There in lies the problem. I listen to my students talk to each other and they have no filter and they feel they can do the same with adults and so they do. I had one student before homeroom today talking about how she’s “gonna beat her bitch ass”. I had other yesterday say, “I’ll just make my mom pay for it” in regards to another app he wanted on his phone. Another girl came into class today swearing up a storm and yelling about how “some stupid ass hoe in this class narked me out to the principal and when I figure out who, I am going down”. No regard for anyone. It’s all about what they want.
Today, as two of the three girls from yesterday came into class, one asked me “Why did you get my friend in trouble?” Not, “Gee, I’m sorry for being rude yesterday and I won’t do it again” but why did YOU do this to her. Like I was the one in the wrong. I then informed them that their referral hadn’t been dealt with and they need to go see the principal just like their friend did. As they were walking out of class, one of them told me “You are irritating as FUCK”. UM WAIT WHAT LITTLE GIRL? You are 14 years old, what makes you think it’s ok to talk to a teacher that way; someone who is doing her job? You guessed it, she got a second referral. I am sure that will be my fault also. If my daughter (or son) said this to anyone someday, especially a teacher, I am pretty sure that grounding and punishment at home would be my first call and they would be apologizing left, right, and upside down to the person that they said it to.
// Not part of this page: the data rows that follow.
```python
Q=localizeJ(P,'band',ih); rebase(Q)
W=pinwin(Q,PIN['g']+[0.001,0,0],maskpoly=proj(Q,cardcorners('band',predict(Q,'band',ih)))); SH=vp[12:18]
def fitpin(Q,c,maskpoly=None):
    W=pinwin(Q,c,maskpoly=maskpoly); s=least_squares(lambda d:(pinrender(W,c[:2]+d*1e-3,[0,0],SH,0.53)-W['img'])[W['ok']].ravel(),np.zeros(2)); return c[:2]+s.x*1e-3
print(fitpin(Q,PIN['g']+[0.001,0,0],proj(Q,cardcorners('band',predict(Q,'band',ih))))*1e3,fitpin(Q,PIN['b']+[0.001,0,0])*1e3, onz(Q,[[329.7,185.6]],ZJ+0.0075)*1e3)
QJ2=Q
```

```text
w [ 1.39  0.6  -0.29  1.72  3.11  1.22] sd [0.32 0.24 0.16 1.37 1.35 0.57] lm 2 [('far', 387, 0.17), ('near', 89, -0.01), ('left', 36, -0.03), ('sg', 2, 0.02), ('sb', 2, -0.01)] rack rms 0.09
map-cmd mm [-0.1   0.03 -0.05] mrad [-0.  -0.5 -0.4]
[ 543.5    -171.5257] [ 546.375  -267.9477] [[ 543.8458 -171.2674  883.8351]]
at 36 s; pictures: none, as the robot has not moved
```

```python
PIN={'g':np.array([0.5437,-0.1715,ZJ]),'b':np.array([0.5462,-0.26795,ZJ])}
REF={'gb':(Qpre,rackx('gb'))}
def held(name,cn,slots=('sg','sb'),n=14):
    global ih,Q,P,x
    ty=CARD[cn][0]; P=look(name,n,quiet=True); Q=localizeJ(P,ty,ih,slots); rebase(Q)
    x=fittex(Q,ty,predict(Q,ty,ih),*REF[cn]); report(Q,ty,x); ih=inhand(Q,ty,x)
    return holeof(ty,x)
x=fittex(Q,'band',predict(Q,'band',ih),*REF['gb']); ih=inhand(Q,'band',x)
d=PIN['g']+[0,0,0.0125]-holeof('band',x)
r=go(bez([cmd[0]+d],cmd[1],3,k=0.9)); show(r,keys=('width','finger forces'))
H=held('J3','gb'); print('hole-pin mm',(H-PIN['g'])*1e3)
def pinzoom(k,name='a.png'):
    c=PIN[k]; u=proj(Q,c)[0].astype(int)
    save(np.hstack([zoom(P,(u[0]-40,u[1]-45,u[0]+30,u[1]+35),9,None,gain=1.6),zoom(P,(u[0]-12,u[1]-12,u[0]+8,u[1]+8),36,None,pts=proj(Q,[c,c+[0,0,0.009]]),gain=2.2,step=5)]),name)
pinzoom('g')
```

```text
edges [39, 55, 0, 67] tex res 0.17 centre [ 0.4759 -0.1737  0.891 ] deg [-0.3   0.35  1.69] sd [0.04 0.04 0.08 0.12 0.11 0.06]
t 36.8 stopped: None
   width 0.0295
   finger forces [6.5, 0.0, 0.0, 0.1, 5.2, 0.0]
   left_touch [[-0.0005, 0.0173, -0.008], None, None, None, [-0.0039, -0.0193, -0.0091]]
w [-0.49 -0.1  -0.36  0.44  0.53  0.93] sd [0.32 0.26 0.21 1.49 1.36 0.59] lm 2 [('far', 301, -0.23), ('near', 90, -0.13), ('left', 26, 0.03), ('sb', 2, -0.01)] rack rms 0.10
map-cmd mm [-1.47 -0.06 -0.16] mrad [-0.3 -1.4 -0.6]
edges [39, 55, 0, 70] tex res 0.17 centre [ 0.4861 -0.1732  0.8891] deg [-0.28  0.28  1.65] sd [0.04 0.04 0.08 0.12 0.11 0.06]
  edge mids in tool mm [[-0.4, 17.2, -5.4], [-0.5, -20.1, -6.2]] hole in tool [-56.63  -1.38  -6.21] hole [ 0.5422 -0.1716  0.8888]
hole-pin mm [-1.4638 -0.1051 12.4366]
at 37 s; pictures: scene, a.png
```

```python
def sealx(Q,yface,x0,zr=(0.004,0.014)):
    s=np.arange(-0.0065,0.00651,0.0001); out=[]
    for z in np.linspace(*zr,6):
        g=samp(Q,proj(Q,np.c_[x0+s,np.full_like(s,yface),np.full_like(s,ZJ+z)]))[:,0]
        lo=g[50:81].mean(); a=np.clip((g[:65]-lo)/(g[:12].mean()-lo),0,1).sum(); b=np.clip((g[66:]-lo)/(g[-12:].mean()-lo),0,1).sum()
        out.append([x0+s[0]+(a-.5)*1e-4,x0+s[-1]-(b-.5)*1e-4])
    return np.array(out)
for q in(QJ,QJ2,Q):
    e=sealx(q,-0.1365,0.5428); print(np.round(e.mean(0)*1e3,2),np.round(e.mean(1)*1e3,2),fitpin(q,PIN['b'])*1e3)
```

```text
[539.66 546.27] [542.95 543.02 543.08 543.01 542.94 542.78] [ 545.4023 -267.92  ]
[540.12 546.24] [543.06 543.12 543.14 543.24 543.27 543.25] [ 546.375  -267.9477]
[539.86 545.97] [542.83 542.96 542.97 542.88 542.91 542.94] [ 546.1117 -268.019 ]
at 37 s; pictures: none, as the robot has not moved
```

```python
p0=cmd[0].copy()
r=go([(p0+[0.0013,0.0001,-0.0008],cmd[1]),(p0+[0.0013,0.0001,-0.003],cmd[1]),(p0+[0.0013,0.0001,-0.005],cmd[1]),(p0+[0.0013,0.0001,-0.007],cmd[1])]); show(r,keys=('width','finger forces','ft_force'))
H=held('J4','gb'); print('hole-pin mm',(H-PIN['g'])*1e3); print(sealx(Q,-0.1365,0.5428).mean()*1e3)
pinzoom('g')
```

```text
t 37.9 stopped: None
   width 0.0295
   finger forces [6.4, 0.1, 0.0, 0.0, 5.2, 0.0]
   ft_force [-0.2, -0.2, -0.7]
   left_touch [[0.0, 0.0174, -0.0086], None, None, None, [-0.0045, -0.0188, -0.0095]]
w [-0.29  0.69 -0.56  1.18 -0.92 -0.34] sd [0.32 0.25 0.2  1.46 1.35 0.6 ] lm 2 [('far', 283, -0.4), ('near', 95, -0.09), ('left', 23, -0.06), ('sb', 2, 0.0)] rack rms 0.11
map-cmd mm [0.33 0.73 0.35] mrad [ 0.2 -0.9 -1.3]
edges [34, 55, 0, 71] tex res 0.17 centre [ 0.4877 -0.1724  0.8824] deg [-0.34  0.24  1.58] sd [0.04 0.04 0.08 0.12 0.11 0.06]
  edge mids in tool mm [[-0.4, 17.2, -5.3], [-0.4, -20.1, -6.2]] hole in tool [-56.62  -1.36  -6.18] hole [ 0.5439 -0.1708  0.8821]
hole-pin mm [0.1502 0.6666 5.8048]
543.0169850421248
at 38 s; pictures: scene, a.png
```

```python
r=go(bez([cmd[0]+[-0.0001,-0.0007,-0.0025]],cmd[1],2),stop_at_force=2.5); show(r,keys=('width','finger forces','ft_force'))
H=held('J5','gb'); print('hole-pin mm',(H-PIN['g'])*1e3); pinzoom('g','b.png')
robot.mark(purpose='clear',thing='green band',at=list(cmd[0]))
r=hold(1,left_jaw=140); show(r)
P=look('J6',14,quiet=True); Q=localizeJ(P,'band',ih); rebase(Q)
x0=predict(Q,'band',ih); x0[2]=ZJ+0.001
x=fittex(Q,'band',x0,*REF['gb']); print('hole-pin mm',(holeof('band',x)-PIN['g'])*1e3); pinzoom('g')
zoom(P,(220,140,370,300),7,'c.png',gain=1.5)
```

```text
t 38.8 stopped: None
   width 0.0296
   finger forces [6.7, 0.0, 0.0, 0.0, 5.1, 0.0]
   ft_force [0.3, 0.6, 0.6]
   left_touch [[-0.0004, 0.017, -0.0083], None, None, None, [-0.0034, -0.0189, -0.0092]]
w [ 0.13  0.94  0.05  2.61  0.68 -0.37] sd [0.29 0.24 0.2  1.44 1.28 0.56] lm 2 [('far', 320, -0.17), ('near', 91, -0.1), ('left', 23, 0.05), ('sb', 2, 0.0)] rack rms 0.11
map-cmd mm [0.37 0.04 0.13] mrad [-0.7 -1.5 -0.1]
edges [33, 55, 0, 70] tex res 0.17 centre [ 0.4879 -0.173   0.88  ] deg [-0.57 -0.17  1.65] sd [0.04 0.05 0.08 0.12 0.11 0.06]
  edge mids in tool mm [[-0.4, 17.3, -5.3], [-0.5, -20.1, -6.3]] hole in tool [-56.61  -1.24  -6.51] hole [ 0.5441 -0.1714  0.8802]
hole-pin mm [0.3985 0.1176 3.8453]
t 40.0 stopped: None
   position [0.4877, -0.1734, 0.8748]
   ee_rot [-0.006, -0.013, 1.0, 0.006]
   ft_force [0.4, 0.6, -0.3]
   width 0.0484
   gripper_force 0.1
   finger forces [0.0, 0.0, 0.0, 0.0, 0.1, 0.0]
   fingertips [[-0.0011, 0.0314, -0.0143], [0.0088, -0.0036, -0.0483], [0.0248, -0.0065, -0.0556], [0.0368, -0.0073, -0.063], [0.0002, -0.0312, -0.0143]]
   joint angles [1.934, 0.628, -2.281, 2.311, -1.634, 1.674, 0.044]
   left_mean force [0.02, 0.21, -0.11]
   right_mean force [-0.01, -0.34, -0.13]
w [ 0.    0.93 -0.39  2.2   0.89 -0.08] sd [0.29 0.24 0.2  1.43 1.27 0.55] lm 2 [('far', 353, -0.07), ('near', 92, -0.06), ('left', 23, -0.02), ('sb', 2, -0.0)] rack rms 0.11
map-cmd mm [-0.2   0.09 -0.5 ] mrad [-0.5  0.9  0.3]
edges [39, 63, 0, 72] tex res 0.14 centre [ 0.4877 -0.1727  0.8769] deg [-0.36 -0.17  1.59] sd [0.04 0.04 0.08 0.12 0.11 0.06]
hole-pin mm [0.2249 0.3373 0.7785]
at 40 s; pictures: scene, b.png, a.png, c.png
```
I know from my years of experience that this isn’t an isolated incident. When you give your young teen (or any child for that matter) anything they want and never say no, you are helping to create the “ME ME ME” world we live in. When you 14 year old has a brand new iPhone 6S Plus, designer clothes and bags, and can’t be bothered to do his/ her work, and feels he/ she can mouth off to any adult in their way, I know it’s the parent that causes this to happen. It’s time to step up as a parent and be exactly that, a parent. Not a friend. You can be your child’s friend when they are an adult.
What is frustrating is that when you read research on how to combat this, so much of it states “Teens are acting out due to stress and anxiety” or “It’s seen as cool for teenagers to mimic what they see their friends do and act with an air of aloofness and disregard”. Please tell me how that is different that any other generation. Teens have been stressed and aloof for 100’s of years. This is something beyond that. It is a disregard for anyone but themselves, non-compliance, rudeness, and lack of discipline from parents. The same attitudes they have toward their parents are now being seen against teachers and principals. (Quabazard, 2010)
So, as a teacher, I will continue to do my job. I will continue to correct, to urge, to inspire. I will not allow students to bring me down. However, something needs to change. Somehow, someway, there needs to be a dramatic shift on how parents deal with their children and how teachers are allowed to handle when things happen in their classrooms without fear of retaliation or disbelief. We need support from parents and principals to make our schools better. I know it has been said before, but it all starts at home.